Мышь - Филиппов Иван. Страница 18
— Как-то странно притворяться — наша культура давно придумала определение живому мертвецу, и как бы дико оно ни звучало для нас в повседневной жизни, это наша с вами новая реальность.
Но зомби, продолжал Старик, это тоже не финальная стадия. Очевидно, зараза — Старик предположил, что это вирус — запускает в человеческом теле особый цикл: смерть, возрождение, стадия невероятной агрессии, новая смерть, новое возрождение.
— Стадия агрессии, которую мы с вами наблюдали, очевидно, забирает все возможные силы у заражённого организма, и если он не может пополнить их немедленно, он умирает. Но вирус не даёт ему умереть окончательно и насильно «запускает» организм заново.
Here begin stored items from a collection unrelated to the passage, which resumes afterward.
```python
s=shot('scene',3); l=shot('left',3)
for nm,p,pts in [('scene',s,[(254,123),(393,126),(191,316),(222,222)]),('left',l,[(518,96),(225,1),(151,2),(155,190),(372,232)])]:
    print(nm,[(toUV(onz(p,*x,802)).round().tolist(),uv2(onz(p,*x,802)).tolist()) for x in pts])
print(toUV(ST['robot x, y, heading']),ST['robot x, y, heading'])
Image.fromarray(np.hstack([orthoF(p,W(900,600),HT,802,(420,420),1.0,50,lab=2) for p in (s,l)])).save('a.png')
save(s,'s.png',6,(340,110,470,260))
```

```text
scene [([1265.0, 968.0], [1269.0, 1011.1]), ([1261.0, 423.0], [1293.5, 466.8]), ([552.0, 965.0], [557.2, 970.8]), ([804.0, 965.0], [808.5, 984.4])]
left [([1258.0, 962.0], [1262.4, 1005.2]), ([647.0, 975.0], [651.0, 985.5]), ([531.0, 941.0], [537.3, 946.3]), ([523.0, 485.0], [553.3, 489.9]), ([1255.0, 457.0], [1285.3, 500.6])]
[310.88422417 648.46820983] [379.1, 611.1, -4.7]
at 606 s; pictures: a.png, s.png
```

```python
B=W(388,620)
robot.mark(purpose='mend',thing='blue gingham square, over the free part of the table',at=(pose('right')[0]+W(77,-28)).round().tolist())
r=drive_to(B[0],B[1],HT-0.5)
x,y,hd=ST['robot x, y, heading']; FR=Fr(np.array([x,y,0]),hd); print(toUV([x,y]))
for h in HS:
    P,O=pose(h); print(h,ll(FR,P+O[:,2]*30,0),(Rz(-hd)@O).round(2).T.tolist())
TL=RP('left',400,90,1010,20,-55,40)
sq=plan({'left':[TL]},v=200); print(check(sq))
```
Чем более изношенным он был на момент смерти и чем меньше питания — очевидно, белкового — он получает в промежутках между фазами, тем короче эти промежутки становятся. И в какой-то момент организм больше не может перезапускаться и умирает окончательно.
Тоня кивнула. Она тоже видела из окна, как некоторые заражённые падали на землю в конвульсиях, так что объяснения Старика звучали для неё разумно. Но оставался вопрос:
— Так а делать мы чего будем?
Старик отошёл от окна и сел на Тонину лавку. Она хотела сказать что-то жёсткое, просто по привычке, автоматически, но сдержалась. Старик думал. Тоня села с ним рядом и молча ждала, что он скажет дальше.
— Я совсем не знал своего отца.
Старик сделал паузу, а Тоня посмотрела на него с недоумением: это-то тут причём? Она вот тоже не знала, и слава Богу!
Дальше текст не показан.